Tebrik ediyorum efendim bizim kültürümüzdeki çok çoook önemli bir konuyu kaleme almak, beni mutlu etmiştir.
Kaleminiz hiç bitmesin ...
Saygılarımı bıraktım.
karabencan25
Benim yazım, bu günü anlatıyor. Tabii, geçmişe dayalı örf,adetlerin etkileri de yadsınmaz. Erkek egemen toplumdan esintiler, hala mevcut ve bu din bu kadar etkinken, devam edecektir. Yalnız, bizi ilgilendiren boyutu, bu geçiş sürecinde Biz ebeveynlerin hatalarını anımsatmaktan öte bir şey değil. Yoksa konu derinliğine tartışılması gereken çok uzun bir sosyolojik olgu. Selam ve saygılarımla efendim.
İnsanlar bencil oluyorlar değil mi Usta?
Ellerinde bir keser hep kendilerine yontuyorlar.
Hele söz konusu kendi çocuklarıysa !
Sonuç?
Ya şittetli geçimsizlik ya da ayrılmalar.

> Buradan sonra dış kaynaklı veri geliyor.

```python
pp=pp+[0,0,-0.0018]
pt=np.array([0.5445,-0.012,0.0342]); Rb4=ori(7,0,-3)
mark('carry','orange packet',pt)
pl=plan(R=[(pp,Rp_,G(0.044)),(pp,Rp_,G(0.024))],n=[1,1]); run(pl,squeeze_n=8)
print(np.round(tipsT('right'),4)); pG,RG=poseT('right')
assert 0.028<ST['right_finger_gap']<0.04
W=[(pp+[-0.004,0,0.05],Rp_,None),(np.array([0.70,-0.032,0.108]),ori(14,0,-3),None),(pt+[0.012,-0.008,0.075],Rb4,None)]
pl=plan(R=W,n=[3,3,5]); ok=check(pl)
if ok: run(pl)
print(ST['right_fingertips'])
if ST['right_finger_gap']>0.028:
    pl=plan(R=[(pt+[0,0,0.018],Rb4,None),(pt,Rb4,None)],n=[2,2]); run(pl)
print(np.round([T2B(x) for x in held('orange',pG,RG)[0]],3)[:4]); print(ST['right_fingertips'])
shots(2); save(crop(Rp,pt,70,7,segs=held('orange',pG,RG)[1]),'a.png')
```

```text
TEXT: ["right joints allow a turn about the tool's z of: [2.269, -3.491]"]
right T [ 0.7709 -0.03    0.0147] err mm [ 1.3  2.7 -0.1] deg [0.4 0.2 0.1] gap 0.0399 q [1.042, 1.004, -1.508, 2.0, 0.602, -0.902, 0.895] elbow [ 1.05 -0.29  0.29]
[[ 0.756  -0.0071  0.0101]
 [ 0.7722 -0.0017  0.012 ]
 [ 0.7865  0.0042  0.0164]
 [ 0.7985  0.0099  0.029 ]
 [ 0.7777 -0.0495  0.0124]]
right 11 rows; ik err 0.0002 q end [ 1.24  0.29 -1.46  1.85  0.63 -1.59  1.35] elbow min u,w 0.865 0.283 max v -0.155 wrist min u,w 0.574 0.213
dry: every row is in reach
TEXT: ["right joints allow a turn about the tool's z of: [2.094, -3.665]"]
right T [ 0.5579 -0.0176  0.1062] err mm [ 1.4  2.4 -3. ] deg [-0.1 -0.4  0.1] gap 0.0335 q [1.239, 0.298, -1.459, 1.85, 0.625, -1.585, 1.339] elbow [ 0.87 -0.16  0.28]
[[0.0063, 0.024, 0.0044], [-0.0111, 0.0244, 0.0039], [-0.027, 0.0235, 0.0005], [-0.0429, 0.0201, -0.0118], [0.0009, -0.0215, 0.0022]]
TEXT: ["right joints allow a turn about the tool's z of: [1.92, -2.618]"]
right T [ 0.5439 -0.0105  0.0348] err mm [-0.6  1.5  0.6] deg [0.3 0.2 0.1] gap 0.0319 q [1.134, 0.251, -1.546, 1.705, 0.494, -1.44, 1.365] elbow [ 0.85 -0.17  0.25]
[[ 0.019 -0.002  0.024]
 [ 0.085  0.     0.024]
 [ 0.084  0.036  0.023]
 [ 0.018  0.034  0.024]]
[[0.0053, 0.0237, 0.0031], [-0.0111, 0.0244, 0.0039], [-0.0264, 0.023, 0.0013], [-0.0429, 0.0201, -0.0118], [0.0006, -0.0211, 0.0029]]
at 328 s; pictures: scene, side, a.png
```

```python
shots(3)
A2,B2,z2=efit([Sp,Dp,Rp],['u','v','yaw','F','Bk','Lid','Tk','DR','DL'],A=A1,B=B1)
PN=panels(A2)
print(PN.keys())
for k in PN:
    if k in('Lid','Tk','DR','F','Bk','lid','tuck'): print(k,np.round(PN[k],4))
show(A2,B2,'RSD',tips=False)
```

Koyuyorsun çocukların ayağının altına sabunu,
ondan sonrada diyorsun ki;
"Ayaklarının üstünde duramıyor."
Duramaz tabii. Taa başından zemin kaygan.
Lafa gelince kül bırakmayız. Uygulamaya gelince...
Bilinen bir gerçeği yine hatırlatmışsın.
Eğip bükmeden dobra dobra.
Anlayana usta... Anlayana.
Öperim kaleminden...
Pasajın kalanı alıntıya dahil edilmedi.